To The Last Man - Page 2/204

So I come back to the main point of this foreword, in which I am trying to tell why and how I came to write the story of a feud notorious in Arizona as the Pleasant Valley War.

Some years ago Mr. Harry Adams, a cattleman of Vermajo Park, New Mexico, told me he had been in the Tonto Basin of Arizona and thought I might find interesting material there concerning this Pleasant Valley War. His version of the war between cattlemen and sheepmen certainly determined me to look over the ground. My old guide, Al Doyle of Flagstaff, had led me over half of Arizona, but never down into that wonderful wild and rugged basin between the Mogollon Mesa and the Mazatzal Mountains. Doyle had long lived on the frontier and his version of the Pleasant Valley War differed markedly from that of Mr. Adams. I asked other old timers about it, and their remarks further excited my curiosity.

Once down there, Doyle and I found the wildest, most rugged, roughest, and most remarkable country either of us had visited; and the few inhabitants were like the country. I went in ostensibly to hunt bear and lion and turkey, but what I really was hunting for was the story of that Pleasant Valley War. I engaged the services of a bear hunter who had three strapping sons as reserved and strange and aloof as he was. No wheel tracks of any kind had ever come within miles of their cabin. I spent two wonderful months hunting game and reveling in the beauty and grandeur of that Rim Rock country, but I came out knowing no more about the Pleasant Valley War. These Texans and their few neighbors, likewise from Texas, did not talk. But all I saw and felt only inspired me the more. This trip was in the fall of 1918.

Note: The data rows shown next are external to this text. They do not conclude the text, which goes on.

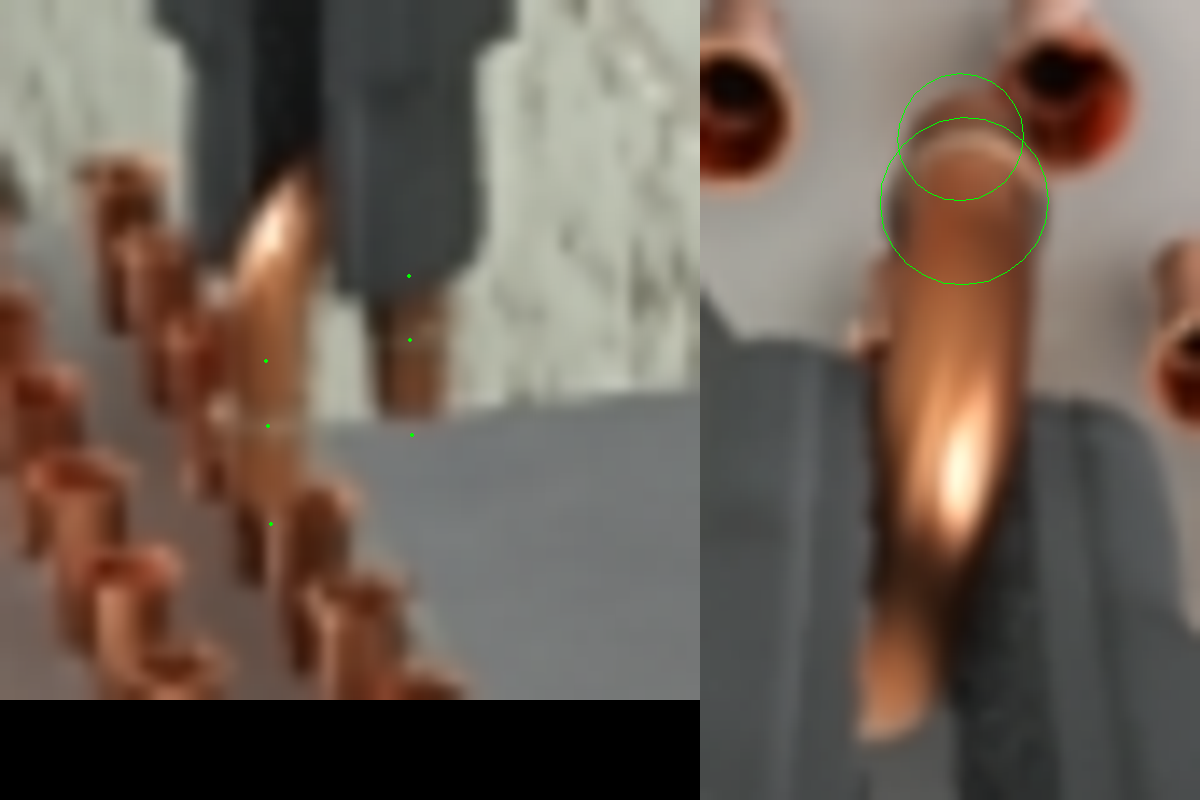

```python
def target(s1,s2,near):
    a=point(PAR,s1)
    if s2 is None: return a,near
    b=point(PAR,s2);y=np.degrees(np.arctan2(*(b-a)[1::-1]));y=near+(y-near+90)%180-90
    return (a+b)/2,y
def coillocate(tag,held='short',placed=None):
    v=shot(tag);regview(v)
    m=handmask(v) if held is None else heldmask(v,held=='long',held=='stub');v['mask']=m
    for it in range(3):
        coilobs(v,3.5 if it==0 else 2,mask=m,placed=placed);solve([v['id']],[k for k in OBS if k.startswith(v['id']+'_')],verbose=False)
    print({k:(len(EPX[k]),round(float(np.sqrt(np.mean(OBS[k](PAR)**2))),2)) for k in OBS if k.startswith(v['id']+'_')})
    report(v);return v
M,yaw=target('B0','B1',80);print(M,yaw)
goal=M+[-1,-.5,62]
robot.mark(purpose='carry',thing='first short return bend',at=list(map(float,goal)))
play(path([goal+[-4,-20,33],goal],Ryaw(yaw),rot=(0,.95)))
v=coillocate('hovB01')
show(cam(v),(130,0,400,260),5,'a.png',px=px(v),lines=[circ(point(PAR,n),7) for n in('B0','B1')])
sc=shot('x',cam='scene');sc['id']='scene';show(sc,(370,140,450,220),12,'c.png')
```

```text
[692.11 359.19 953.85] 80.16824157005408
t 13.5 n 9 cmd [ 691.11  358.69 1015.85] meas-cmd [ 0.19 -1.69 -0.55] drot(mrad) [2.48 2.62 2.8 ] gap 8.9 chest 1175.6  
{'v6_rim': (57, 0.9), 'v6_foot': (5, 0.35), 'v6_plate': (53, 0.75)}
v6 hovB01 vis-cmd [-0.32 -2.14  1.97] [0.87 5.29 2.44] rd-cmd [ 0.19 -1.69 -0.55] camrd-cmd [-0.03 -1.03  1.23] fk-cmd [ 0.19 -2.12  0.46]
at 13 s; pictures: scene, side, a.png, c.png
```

The next year I went again with the best horses, outfit, and men the Doyles could provide. And this time I did not ask any questions. But I rode horses--some of them too wild for me--and packed a rifle many a hundred miles, riding sometimes thirty and forty miles a day, and I climbed in and out of the deep canyons, desperately staying at the heels of one of those long-legged Texans. I learned the life of those backwoodsmen, but I did not get the story of the Pleasant Valley War. I had, however, won the friendship of that hardy people.

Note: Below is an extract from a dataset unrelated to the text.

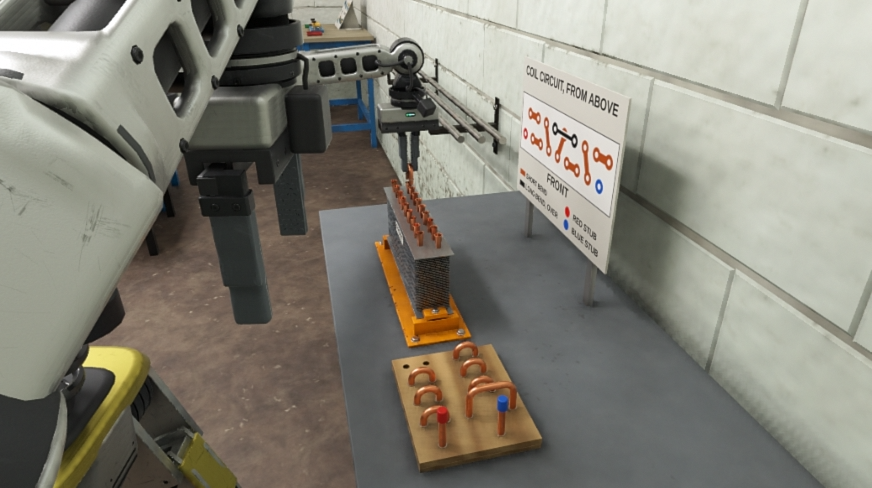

In 1920 I went back with a still larger outfit, equipped to stay as long as I liked. And this time, without my asking it, different natives of the Tonto came to tell me about the Pleasant Valley War. No two of them agreed on anything concerning it, except that only one of the active participants survived the fighting. Whence comes my title, TO THE LAST MAN. Thus I was swamped in a mass of material out of which I could only flounder to my own conclusion. Some of the stories told me are singularly tempting to a novelist. But, though I believe them myself, I cannot risk their improbability to those who have no idea of the wildness of wild men at a wild time. There really was a terrible and bloody feud, perhaps the most deadly and least known in all the annals of the West. I saw the ground, the cabins, the graves, all so darkly suggestive of what must have happened.